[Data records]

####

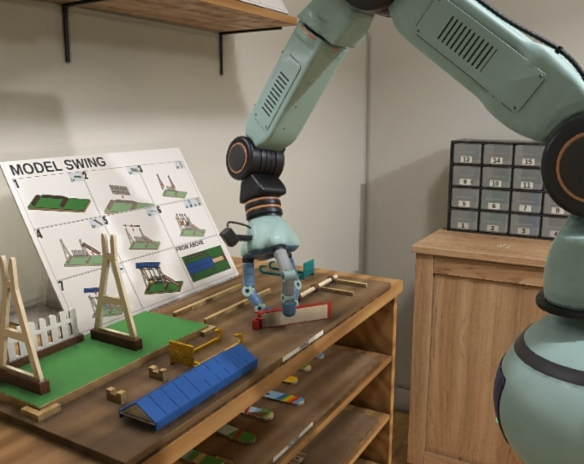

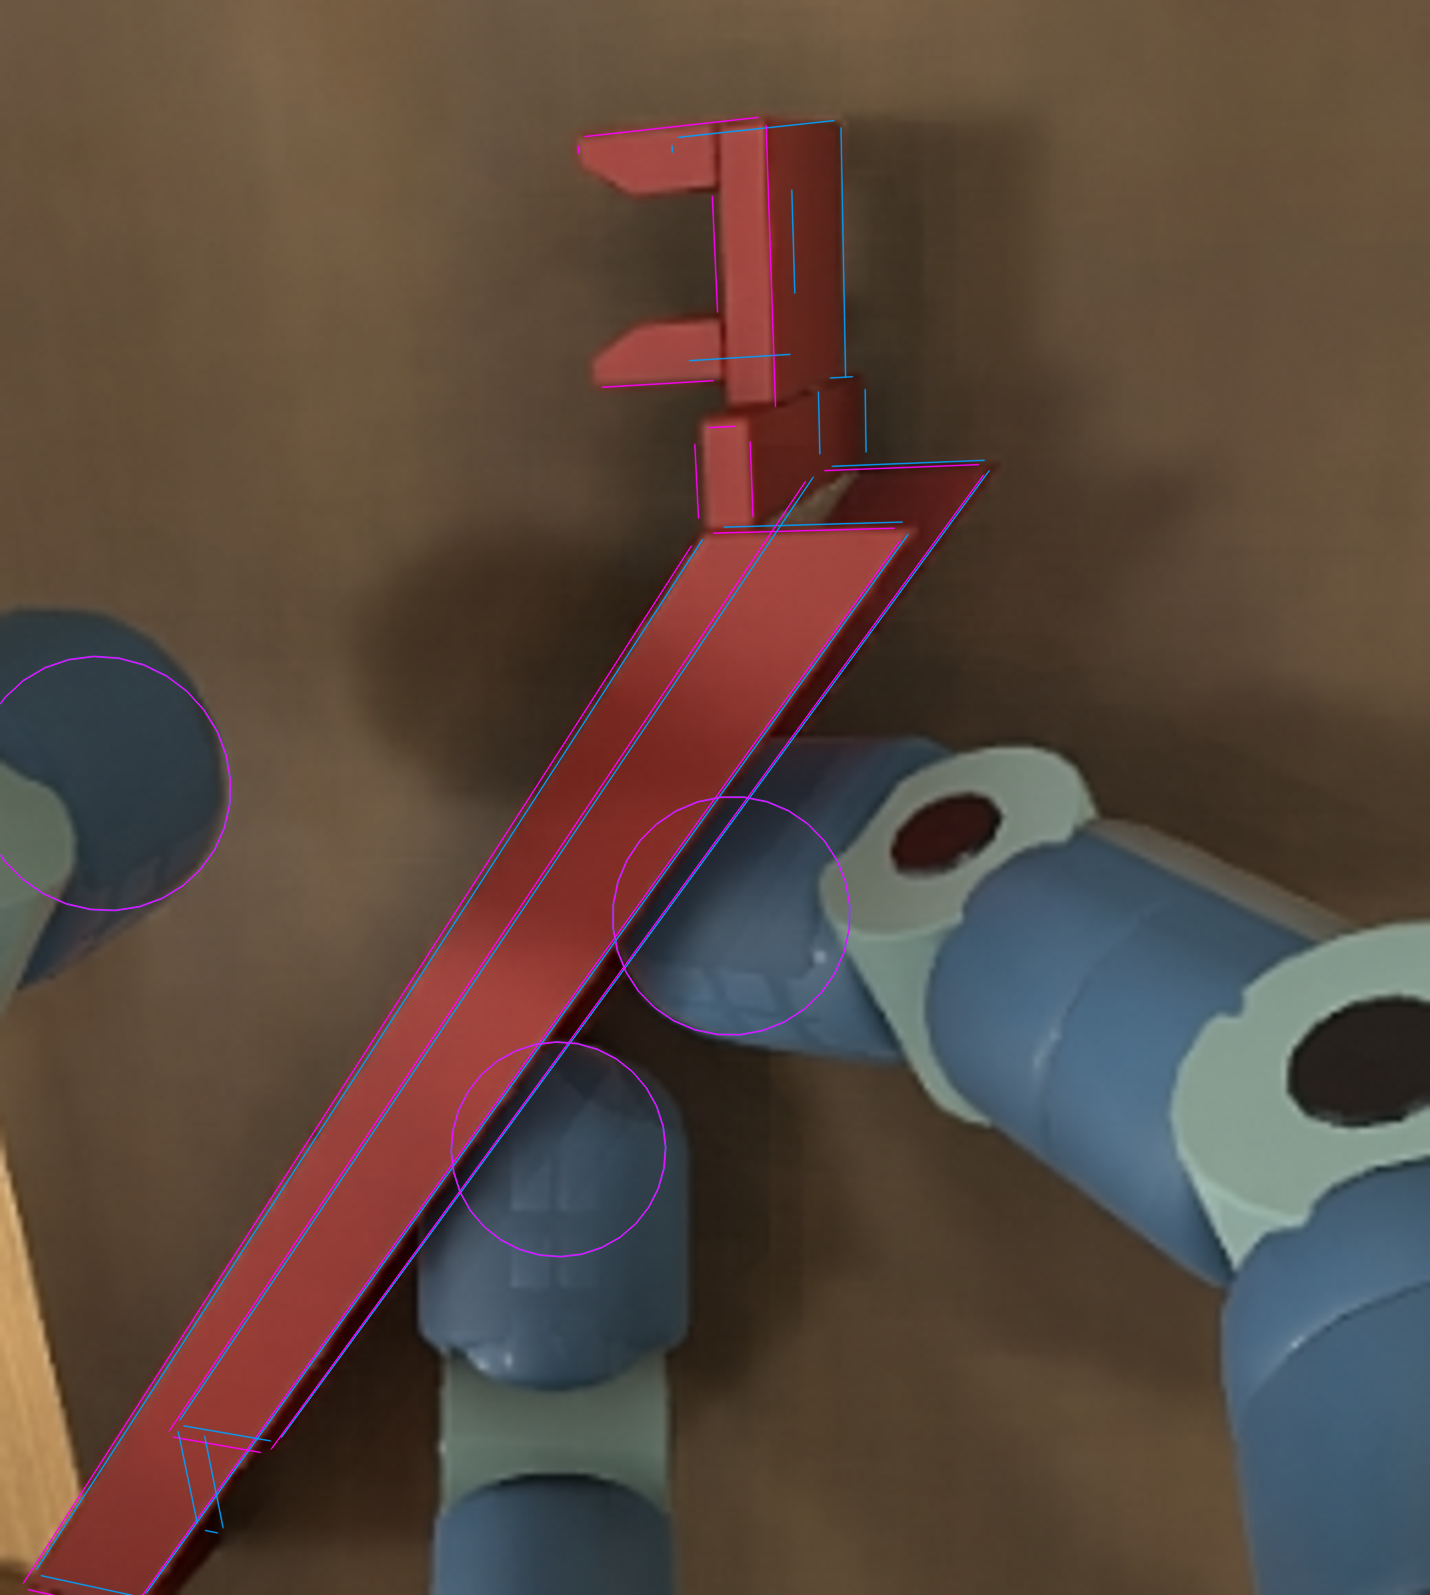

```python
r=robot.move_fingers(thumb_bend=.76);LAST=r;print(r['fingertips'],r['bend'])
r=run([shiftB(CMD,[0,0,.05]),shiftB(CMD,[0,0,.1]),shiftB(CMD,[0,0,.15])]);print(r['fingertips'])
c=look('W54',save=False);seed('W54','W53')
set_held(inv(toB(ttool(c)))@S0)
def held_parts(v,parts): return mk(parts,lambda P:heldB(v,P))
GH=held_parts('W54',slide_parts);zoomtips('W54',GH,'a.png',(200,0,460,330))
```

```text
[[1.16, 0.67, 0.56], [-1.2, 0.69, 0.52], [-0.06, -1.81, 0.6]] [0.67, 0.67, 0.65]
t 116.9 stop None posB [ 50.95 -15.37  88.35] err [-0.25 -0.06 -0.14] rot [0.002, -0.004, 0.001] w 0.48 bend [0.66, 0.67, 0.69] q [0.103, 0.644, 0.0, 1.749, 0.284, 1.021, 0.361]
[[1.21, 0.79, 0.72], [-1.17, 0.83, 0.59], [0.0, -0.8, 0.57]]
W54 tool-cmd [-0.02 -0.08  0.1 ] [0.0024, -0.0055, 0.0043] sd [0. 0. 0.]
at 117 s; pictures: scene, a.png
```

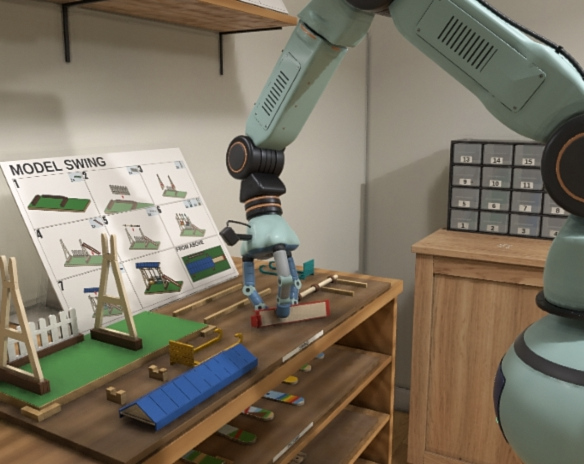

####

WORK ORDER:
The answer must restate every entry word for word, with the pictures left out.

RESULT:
```python
r=robot.move_fingers(thumb_bend=.76);LAST=r;print(r['fingertips'],r['bend'])
r=run([shiftB(CMD,[0,0,.05]),shiftB(CMD,[0,0,.1]),shiftB(CMD,[0,0,.15])]);print(r['fingertips'])
c=look('W54',save=False);seed('W54','W53')
set_held(inv(toB(ttool(c)))@S0)
def held_parts(v,parts): return mk(parts,lambda P:heldB(v,P))
GH=held_parts('W54',slide_parts);zoomtips('W54',GH,'a.png',(200,0,460,330))
```

```text
[[1.16, 0.67, 0.56], [-1.2, 0.69, 0.52], [-0.06, -1.81, 0.6]] [0.67, 0.67, 0.65]
t 116.9 stop None posB [ 50.95 -15.37  88.35] err [-0.25 -0.06 -0.14] rot [0.002, -0.004, 0.001] w 0.48 bend [0.66, 0.67, 0.69] q [0.103, 0.644, 0.0, 1.749, 0.284, 1.021, 0.361]
[[1.21, 0.79, 0.72], [-1.17, 0.83, 0.59], [0.0, -0.8, 0.57]]
W54 tool-cmd [-0.02 -0.08  0.1 ] [0.0024, -0.0055, 0.0043] sd [0. 0. 0.]
at 117 s; pictures: scene, a.png
```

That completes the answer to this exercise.